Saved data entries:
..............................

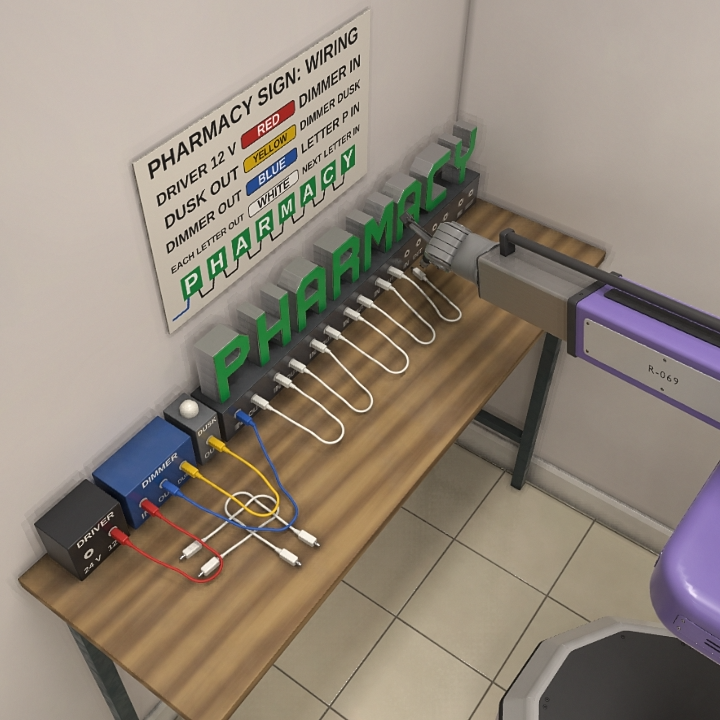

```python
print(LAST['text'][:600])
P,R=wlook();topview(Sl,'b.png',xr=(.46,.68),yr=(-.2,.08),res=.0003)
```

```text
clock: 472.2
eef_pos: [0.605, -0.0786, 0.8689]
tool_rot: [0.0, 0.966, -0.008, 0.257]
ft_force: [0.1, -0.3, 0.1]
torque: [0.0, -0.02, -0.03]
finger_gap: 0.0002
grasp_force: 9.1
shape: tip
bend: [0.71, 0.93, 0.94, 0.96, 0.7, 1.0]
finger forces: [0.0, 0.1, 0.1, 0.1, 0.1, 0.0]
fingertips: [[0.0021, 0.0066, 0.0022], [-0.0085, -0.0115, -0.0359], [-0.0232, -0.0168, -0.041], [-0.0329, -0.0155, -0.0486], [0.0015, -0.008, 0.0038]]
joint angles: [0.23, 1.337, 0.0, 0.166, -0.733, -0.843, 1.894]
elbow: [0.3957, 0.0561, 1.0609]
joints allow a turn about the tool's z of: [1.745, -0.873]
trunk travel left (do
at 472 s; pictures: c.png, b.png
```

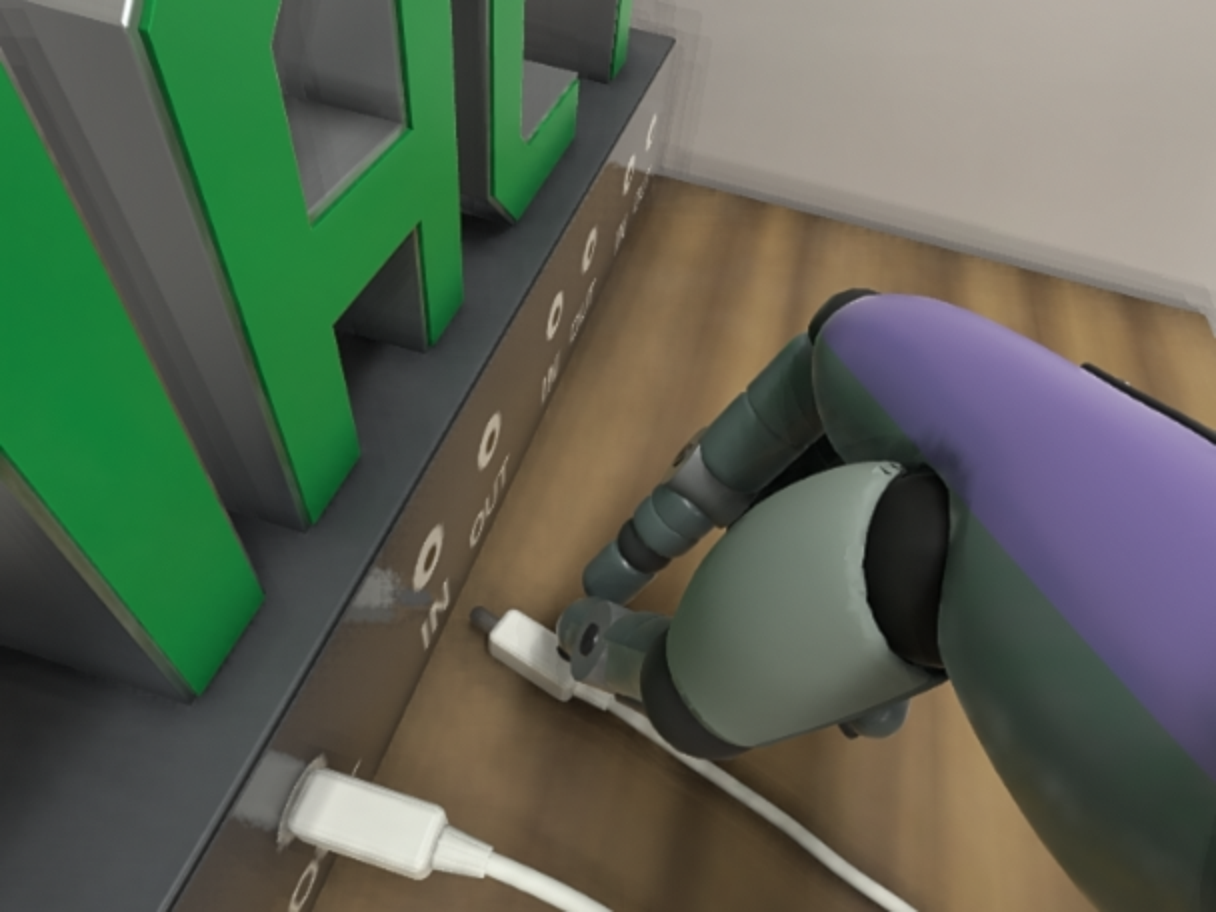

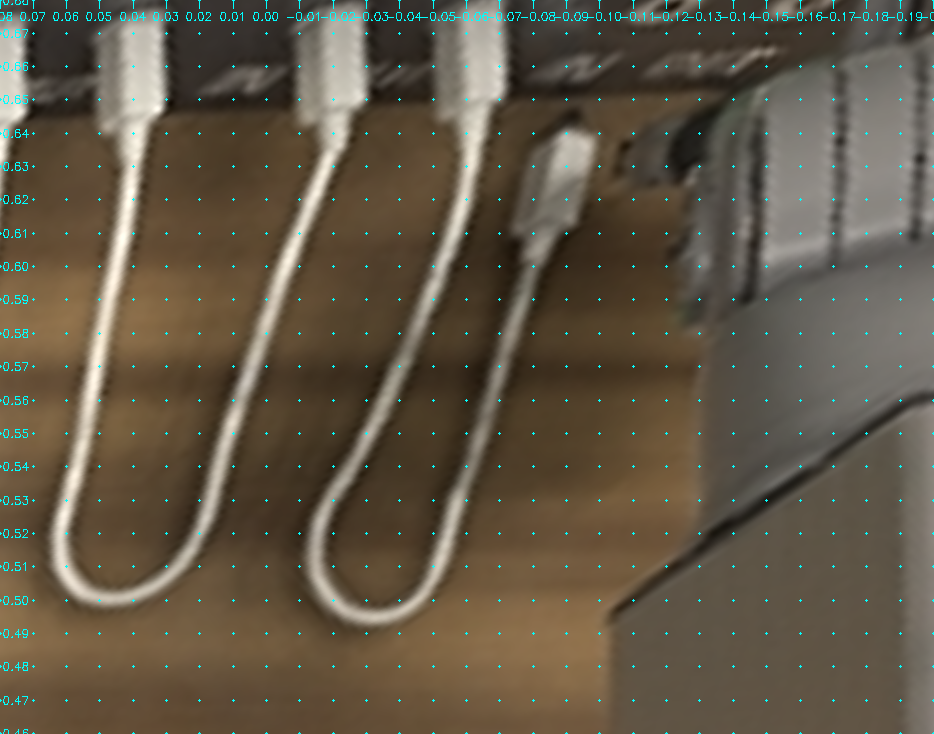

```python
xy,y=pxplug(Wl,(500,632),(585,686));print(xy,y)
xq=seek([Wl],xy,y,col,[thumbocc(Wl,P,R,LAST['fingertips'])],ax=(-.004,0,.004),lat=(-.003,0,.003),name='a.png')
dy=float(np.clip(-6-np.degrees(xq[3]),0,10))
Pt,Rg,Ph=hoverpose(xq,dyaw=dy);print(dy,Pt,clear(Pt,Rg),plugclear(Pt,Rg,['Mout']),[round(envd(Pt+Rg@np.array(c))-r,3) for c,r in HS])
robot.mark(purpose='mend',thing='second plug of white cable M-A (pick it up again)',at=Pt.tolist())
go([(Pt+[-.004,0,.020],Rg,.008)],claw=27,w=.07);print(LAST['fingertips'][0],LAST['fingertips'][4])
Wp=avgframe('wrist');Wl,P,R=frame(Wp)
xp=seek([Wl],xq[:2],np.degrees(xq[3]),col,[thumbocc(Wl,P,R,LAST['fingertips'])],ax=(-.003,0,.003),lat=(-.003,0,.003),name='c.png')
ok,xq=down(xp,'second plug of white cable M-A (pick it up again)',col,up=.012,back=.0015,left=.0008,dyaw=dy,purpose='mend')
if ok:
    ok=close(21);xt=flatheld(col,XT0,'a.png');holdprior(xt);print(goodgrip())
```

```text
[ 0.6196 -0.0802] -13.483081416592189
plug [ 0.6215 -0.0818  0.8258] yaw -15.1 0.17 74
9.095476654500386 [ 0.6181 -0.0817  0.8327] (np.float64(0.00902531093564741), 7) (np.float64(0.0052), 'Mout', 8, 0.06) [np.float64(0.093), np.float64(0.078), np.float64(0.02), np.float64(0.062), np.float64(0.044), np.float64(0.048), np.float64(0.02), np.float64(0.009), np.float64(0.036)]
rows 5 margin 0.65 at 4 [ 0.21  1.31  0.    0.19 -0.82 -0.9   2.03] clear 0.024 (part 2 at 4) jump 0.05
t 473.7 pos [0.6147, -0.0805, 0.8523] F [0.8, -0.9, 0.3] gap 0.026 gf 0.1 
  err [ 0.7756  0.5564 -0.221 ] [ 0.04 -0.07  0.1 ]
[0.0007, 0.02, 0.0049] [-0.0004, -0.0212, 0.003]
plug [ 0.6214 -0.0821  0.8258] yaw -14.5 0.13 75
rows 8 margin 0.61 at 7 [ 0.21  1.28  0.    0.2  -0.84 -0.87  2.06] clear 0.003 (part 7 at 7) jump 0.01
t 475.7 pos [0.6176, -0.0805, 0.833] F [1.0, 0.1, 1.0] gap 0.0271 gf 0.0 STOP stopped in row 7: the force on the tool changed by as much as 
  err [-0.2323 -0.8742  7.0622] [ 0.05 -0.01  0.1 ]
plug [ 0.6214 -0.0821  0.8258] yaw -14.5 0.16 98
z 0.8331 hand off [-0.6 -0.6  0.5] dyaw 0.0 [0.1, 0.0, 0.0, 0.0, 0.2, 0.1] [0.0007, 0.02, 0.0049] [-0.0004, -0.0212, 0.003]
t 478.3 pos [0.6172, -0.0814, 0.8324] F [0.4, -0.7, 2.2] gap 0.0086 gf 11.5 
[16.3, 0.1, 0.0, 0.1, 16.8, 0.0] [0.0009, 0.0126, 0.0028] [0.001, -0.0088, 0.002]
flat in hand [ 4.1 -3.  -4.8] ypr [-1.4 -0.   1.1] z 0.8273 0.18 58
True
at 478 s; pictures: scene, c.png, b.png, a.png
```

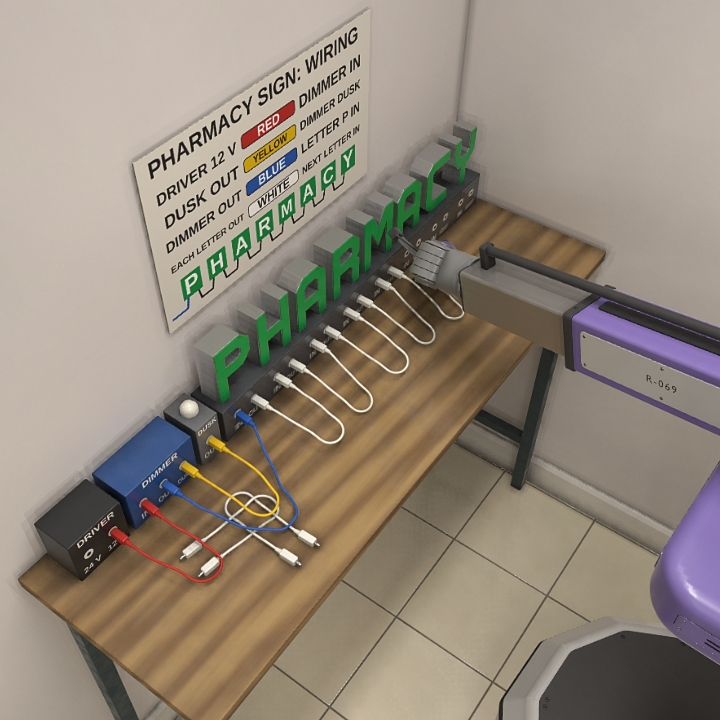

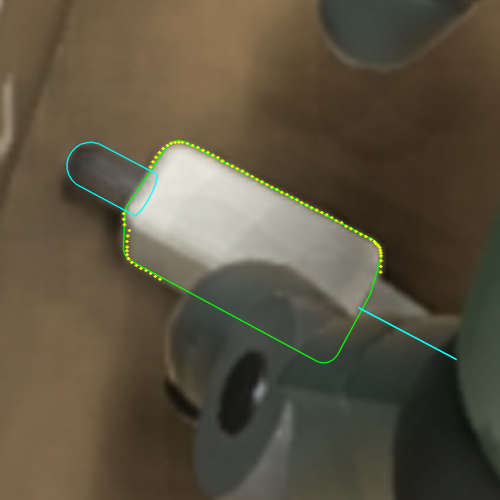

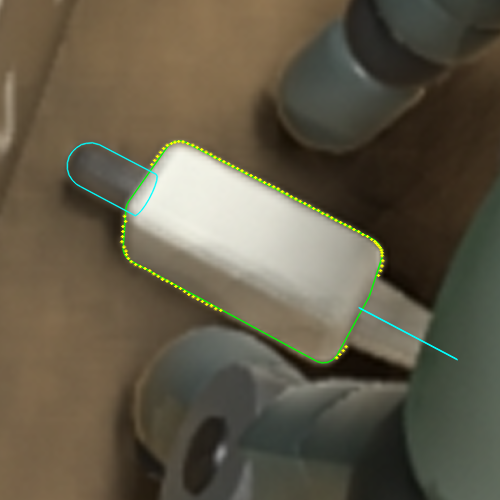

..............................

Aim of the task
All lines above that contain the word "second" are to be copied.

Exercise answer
robot.mark(purpose='mend',thing='second plug of white cable M-A (pick it up again)',at=Pt.tolist())
ok,xq=down(xp,'second plug of white cable M-A (pick it up again)',col,up=.012,back=.0015,left=.0008,dyaw=dy,purpose='mend')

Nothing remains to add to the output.